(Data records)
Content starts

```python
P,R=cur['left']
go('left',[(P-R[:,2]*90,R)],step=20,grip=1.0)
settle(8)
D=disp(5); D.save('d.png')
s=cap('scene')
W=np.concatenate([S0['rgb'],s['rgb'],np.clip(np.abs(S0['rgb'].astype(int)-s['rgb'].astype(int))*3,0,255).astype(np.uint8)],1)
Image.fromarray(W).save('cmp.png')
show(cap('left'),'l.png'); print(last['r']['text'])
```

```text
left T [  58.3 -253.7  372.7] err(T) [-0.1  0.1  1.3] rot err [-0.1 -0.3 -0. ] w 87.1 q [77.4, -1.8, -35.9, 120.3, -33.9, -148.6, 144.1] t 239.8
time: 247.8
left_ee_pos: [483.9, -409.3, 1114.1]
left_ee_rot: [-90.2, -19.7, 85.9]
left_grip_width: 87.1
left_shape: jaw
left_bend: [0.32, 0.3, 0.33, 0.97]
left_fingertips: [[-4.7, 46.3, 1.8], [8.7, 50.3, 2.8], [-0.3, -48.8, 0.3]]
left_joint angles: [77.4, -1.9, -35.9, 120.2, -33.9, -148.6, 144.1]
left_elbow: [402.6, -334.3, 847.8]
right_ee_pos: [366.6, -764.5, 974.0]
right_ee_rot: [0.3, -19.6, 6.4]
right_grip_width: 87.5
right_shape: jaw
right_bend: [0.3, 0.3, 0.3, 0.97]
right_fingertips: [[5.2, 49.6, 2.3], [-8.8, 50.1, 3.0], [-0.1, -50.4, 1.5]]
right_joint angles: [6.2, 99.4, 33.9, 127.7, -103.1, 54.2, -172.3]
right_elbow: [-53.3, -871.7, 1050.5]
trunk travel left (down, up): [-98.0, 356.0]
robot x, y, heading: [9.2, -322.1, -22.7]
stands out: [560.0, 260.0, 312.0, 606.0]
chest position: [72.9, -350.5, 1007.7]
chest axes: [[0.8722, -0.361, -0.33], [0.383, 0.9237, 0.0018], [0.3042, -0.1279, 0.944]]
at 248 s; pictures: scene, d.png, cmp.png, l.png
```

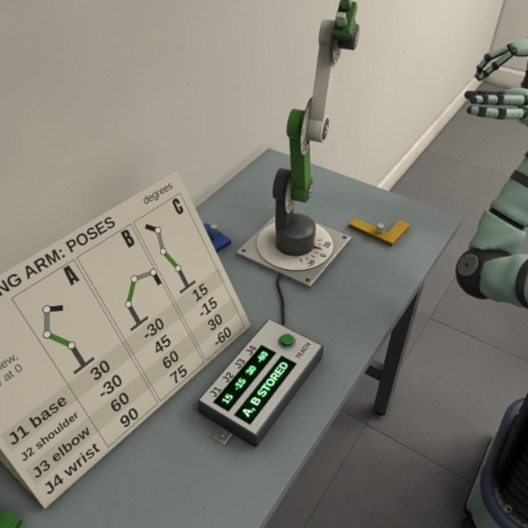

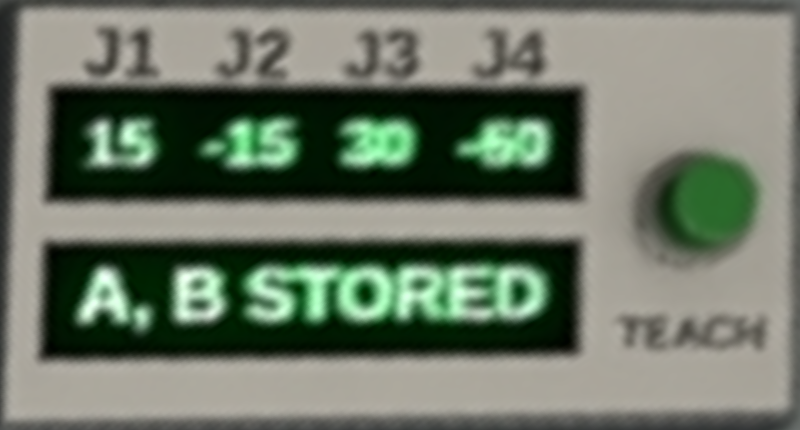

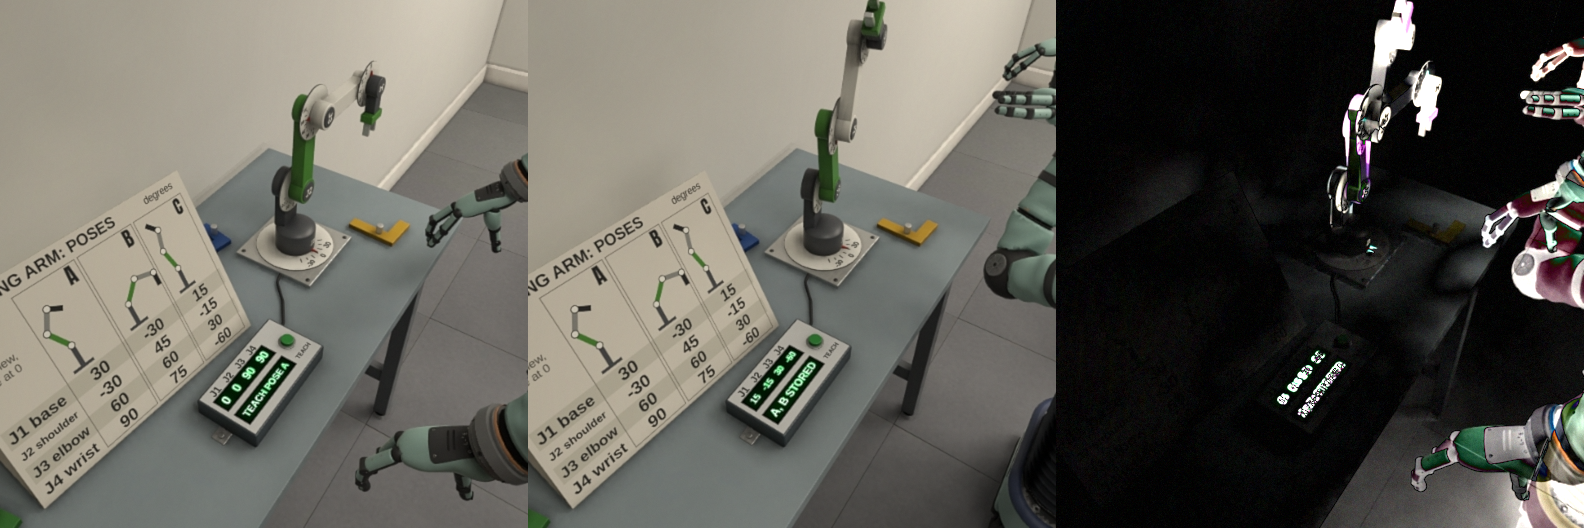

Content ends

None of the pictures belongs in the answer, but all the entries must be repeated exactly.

```python
P,R=cur['left']
go('left',[(P-R[:,2]*90,R)],step=20,grip=1.0)
settle(8)
D=disp(5); D.save('d.png')
s=cap('scene')
W=np.concatenate([S0['rgb'],s['rgb'],np.clip(np.abs(S0['rgb'].astype(int)-s['rgb'].astype(int))*3,0,255).astype(np.uint8)],1)
Image.fromarray(W).save('cmp.png')
show(cap('left'),'l.png'); print(last['r']['text'])
```

```text
left T [  58.3 -253.7  372.7] err(T) [-0.1  0.1  1.3] rot err [-0.1 -0.3 -0. ] w 87.1 q [77.4, -1.8, -35.9, 120.3, -33.9, -148.6, 144.1] t 239.8
time: 247.8
left_ee_pos: [483.9, -409.3, 1114.1]
left_ee_rot: [-90.2, -19.7, 85.9]
left_grip_width: 87.1
left_shape: jaw
left_bend: [0.32, 0.3, 0.33, 0.97]
left_fingertips: [[-4.7, 46.3, 1.8], [8.7, 50.3, 2.8], [-0.3, -48.8, 0.3]]
left_joint angles: [77.4, -1.9, -35.9, 120.2, -33.9, -148.6, 144.1]
left_elbow: [402.6, -334.3, 847.8]
right_ee_pos: [366.6, -764.5, 974.0]
right_ee_rot: [0.3, -19.6, 6.4]
right_grip_width: 87.5
right_shape: jaw
right_bend: [0.3, 0.3, 0.3, 0.97]
right_fingertips: [[5.2, 49.6, 2.3], [-8.8, 50.1, 3.0], [-0.1, -50.4, 1.5]]
right_joint angles: [6.2, 99.4, 33.9, 127.7, -103.1, 54.2, -172.3]
right_elbow: [-53.3, -871.7, 1050.5]
trunk travel left (down, up): [-98.0, 356.0]
robot x, y, heading: [9.2, -322.1, -22.7]
stands out: [560.0, 260.0, 312.0, 606.0]
chest position: [72.9, -350.5, 1007.7]
chest axes: [[0.8722, -0.361, -0.33], [0.383, 0.9237, 0.0018], [0.3042, -0.1279, 0.944]]
at 248 s; pictures: scene, d.png, cmp.png, l.png
```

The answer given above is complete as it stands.